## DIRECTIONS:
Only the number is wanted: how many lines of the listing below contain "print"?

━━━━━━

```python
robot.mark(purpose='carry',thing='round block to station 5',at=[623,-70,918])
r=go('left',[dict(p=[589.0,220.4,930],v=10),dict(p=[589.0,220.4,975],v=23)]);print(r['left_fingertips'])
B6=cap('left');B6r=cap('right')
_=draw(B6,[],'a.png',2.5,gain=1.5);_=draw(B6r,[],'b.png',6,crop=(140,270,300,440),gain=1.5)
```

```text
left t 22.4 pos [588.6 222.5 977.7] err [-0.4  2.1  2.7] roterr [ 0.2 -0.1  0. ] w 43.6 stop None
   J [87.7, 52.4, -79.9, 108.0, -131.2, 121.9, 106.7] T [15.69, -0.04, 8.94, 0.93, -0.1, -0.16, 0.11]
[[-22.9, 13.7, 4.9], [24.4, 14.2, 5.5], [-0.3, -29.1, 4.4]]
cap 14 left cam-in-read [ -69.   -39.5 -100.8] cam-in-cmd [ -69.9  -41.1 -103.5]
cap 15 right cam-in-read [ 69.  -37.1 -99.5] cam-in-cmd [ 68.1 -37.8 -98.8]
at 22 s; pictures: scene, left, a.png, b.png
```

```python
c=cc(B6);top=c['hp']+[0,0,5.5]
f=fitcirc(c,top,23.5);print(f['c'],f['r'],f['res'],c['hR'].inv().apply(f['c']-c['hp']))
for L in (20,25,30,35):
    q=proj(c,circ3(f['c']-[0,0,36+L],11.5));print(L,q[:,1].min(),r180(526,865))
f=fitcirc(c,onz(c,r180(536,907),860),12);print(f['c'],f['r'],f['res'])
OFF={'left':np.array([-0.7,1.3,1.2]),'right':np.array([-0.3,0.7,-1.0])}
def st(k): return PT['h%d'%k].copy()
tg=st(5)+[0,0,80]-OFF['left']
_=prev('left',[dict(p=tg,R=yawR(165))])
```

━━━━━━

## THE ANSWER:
4